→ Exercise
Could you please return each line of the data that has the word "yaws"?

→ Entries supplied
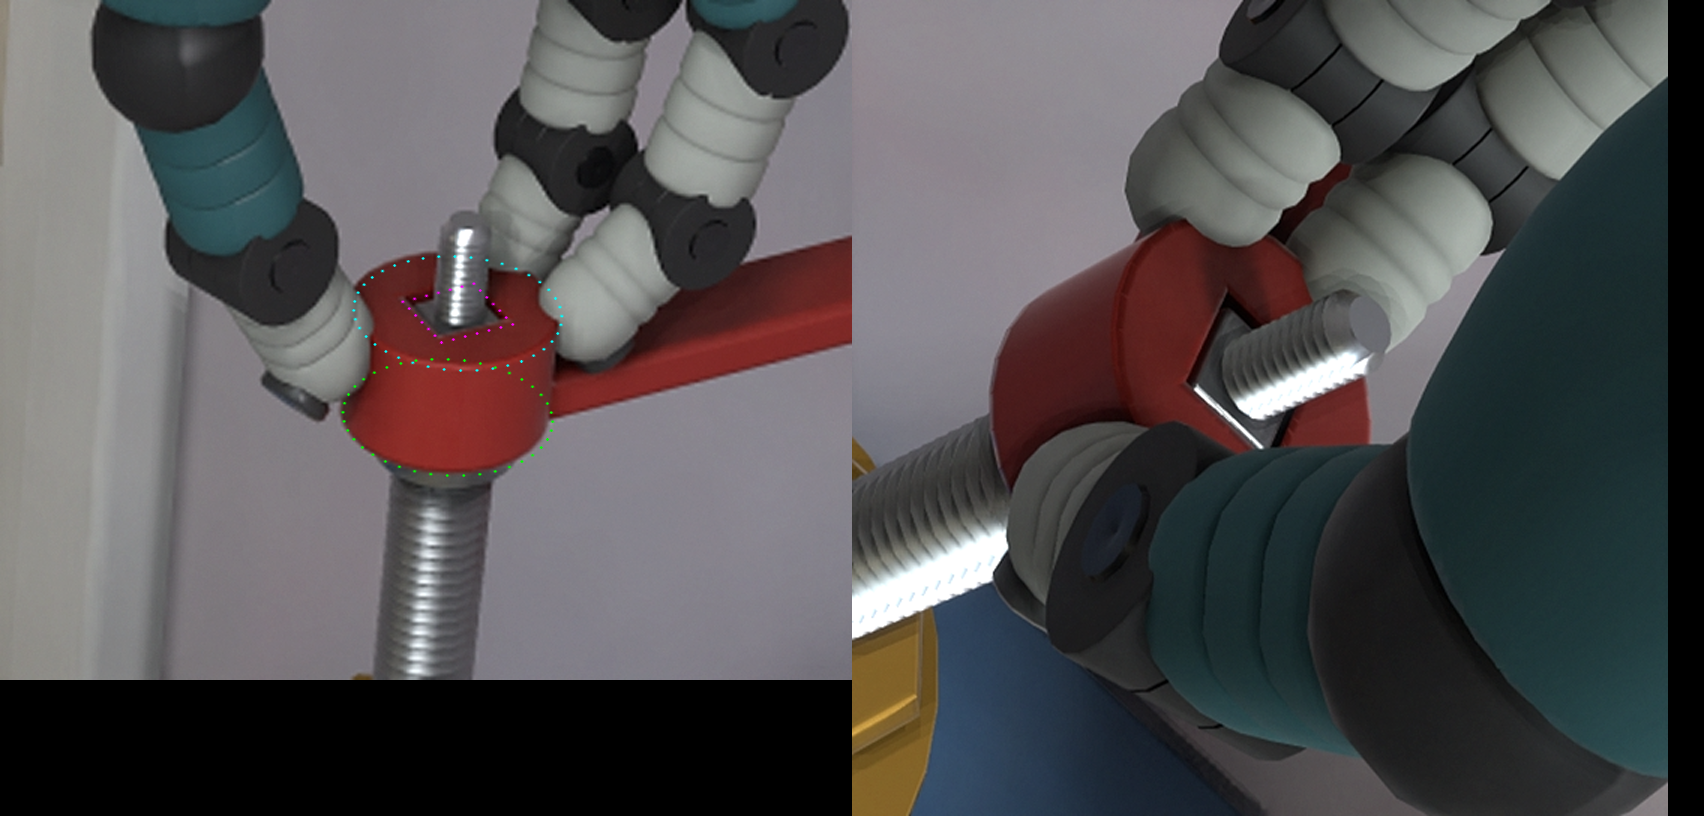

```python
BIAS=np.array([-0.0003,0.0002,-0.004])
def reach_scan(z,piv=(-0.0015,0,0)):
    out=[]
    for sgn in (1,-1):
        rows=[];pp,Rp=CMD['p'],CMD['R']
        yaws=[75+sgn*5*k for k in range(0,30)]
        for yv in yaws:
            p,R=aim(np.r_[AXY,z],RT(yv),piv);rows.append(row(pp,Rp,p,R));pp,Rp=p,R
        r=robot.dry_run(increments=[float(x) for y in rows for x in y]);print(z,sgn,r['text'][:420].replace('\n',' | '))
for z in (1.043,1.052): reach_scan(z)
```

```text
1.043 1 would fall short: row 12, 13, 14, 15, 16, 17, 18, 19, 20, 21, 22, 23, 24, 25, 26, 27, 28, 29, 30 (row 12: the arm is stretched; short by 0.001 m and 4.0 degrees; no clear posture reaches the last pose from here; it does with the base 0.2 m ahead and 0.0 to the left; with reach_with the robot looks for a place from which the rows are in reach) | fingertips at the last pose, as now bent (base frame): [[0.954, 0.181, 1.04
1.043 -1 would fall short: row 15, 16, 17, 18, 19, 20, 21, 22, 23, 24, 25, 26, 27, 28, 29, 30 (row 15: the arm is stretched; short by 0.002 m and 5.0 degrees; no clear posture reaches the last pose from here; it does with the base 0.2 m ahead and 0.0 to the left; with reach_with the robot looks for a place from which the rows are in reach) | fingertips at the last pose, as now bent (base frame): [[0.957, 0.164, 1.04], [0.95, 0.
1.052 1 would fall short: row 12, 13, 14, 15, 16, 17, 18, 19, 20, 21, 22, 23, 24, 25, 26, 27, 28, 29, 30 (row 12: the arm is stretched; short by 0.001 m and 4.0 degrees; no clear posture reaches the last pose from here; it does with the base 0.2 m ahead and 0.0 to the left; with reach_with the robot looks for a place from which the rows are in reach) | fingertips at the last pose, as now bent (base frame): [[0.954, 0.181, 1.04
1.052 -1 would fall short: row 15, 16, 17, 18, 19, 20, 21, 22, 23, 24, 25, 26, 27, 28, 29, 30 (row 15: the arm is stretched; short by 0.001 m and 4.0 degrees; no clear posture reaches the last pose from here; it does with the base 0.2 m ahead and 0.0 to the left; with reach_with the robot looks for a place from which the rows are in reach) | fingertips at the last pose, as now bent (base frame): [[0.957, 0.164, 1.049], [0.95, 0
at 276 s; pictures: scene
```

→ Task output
        yaws=[75+sgn*5*k for k in range(0,30)]
        for yv in yaws:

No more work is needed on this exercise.